The first reason paved its way from the report of the 42nd Law Commission[5]. This report helped in analyzing and understanding marital rape from the perspective of the government. In this report, two suggestions were laid down one being that when husband and wife do not live together, the exception must not apply and the other was regarding non-consensual sexual intercourse with a woman aged between twelve and fifteen. The report failed to clearly define the reasoning that it had in defining both suggestions. To summarise, the report stated the assumption of consent between husband and wife and it also considered marital rape as being a less serious offense when compared with rape. In this report, there was no clarification mentioned: “whether the exception clause must be retained or deleted?”

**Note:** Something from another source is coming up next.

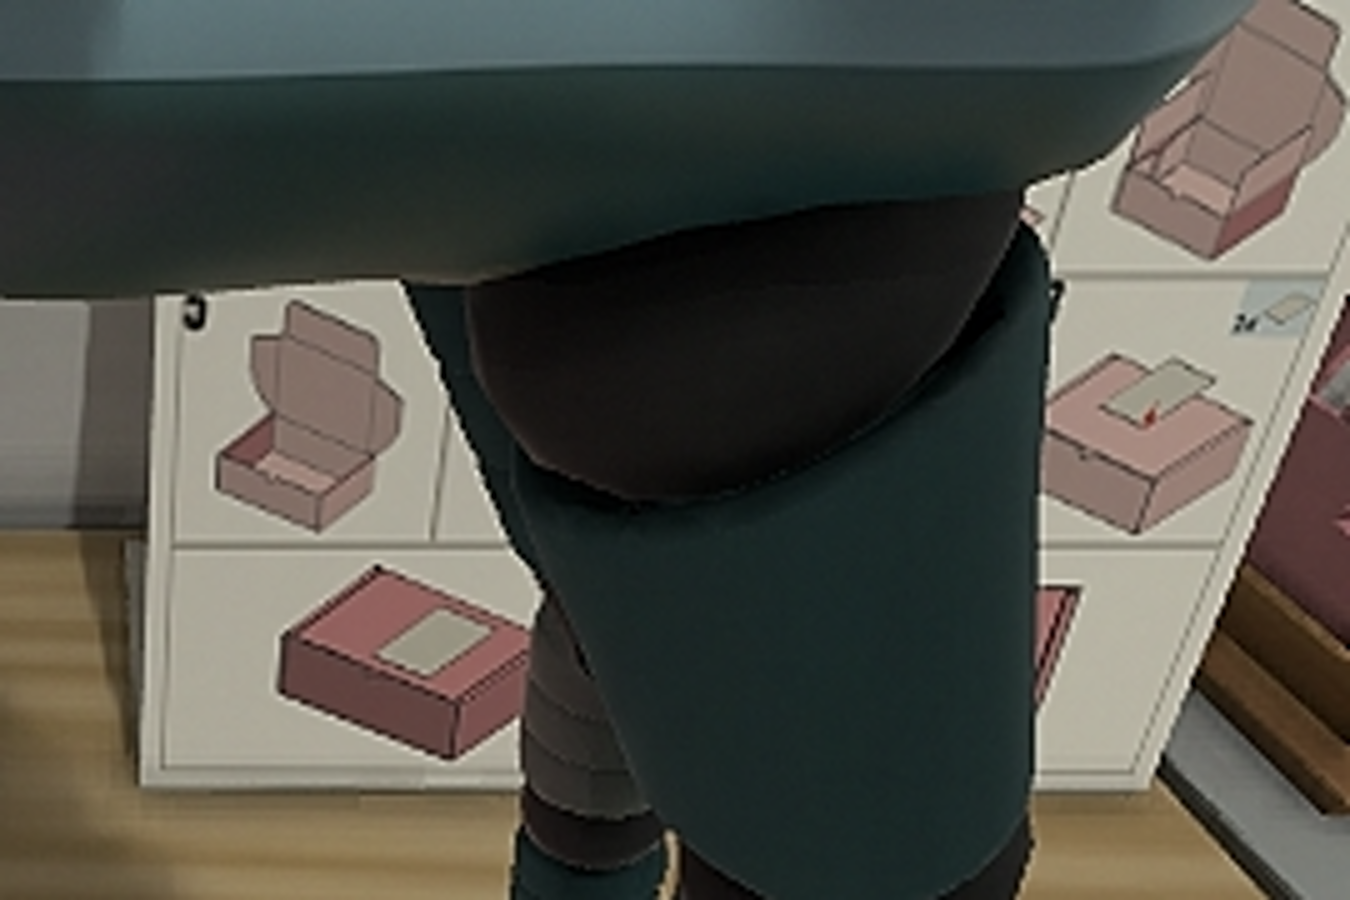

In the 172nd Law Commission Report[6], marital rape was said to hamper the sanctity that a marriage has in itself and the same question was avoided,
In 2012, a committee was constituted under Justice J. S. Verma (Retd.) suggested for the criminalization of marital rape. It made two suggestions, firstly it suggested criminalizing marital rape and secondly, it said that the law must specifically state that a marital relationship or any other similar relationship is not a valid defence for the accused, or relevant while determining whether consent existed or not and that it was not be considered a mitigating factor for the purpose of sentencing. This report dealt with a notion or belief that existed in society about a wife being the property of a man and that he believed that he had a full right over her. It also mentioned that this notion is outdated and does not have any relevance in today’s world. The world has moved far from this belief today, the modern concept of marriage exists where husband and wife are given equal rights.

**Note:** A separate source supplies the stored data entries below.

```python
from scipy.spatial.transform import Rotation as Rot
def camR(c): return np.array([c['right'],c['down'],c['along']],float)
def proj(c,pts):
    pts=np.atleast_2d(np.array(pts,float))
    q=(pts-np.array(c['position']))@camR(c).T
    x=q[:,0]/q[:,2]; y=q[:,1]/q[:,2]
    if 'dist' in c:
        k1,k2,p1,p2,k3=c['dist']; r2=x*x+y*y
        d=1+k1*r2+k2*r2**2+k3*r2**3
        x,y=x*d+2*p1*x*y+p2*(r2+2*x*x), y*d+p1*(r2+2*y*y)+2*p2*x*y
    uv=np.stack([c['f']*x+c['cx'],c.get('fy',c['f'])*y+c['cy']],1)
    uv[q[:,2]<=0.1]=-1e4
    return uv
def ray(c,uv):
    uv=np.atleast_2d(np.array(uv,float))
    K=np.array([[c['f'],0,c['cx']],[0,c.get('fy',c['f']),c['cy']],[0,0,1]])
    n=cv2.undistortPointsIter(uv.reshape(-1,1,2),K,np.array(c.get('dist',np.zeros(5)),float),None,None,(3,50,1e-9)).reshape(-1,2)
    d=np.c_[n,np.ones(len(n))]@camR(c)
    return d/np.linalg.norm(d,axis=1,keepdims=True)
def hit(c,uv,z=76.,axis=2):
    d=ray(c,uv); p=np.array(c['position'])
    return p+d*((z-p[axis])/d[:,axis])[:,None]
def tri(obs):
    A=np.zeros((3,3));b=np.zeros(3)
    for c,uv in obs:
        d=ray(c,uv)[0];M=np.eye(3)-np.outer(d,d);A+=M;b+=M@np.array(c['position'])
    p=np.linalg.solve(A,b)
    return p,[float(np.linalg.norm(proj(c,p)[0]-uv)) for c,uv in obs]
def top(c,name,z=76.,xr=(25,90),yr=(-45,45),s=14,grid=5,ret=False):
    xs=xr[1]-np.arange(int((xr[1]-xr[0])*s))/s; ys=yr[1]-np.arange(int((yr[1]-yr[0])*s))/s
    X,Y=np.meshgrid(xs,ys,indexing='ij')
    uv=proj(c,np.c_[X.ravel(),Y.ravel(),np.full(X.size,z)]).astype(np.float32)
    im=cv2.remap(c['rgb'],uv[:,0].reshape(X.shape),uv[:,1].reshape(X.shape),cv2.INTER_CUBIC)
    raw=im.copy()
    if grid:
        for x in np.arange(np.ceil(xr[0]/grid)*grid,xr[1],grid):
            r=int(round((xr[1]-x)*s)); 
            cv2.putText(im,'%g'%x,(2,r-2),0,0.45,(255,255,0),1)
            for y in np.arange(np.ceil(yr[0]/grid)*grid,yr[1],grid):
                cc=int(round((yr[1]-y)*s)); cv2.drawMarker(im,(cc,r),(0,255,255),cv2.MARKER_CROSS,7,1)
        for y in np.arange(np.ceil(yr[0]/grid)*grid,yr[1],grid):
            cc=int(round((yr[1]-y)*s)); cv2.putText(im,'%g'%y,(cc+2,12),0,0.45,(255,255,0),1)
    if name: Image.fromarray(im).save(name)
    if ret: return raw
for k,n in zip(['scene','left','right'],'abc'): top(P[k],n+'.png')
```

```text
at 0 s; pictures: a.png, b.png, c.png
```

Criminal Law Amendment Bill, 2012 [7] was drafted taking the suggestion of the J.S. Verma Committee but this bill contained no provision for criminalizing marital rape.
Parliamentary Standing Committee on Home Affairs in its 167th Report reviewed the Amendment Bill,2012[8]. The committee refused to consider marital rape as rape due to the family system that existed in the society and it also said that many remedies already existed in the Indian Penal Code, 1860 that can be taken for the recourse (concept of cruelty under S.498A of IPC,1860).

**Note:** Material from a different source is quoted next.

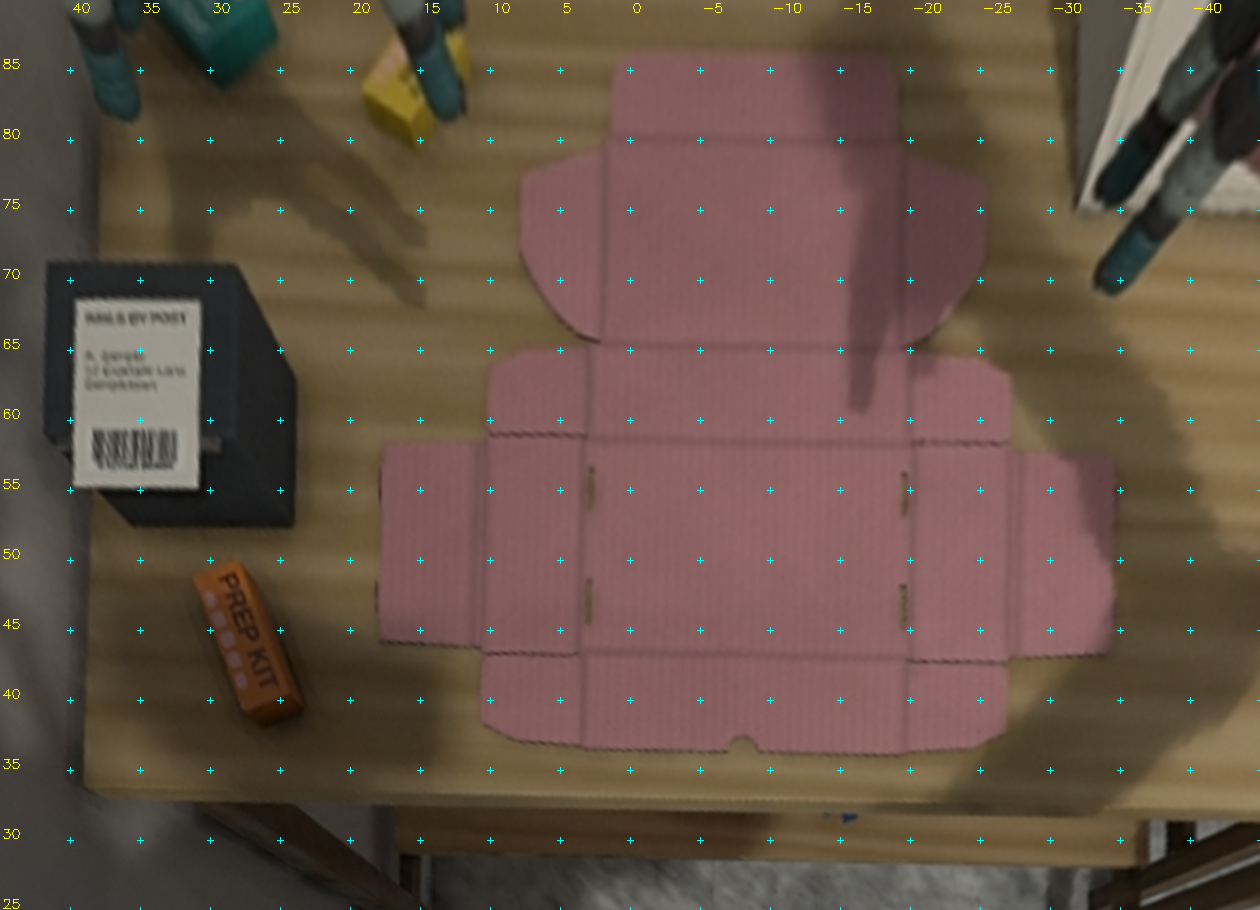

In 2015, a bill was proposed by a Member of Parliament to criminalize marital rape[9] but the same was rejected and the reason given by the Home Minister is the mindset of the society to treat the marriage as a sacrament.
Hence, the main three reasons can be concluded to be:
- Marital rape will damage the idea of marriage.
- Alternative remedy or a recourse already existing in the society.
- Cultural values in India.
II. The notion of marital privacy
“Marital Privacy” is a term used by the state that helps them in making a statement concerning marital rape by stating that if marital rape is criminalized then it would infringe the marital privacy. It has divided marriage into two spheres: the private sphere and the public sphere. According to the state, penetrating into the private sphere cannot be done as the Constitution cannot be applied in this sphere.
So, here the question that arises is “What is this private sphere?”. There is not any definite or particular definition of the private sphere and it has changed from case to case as of now.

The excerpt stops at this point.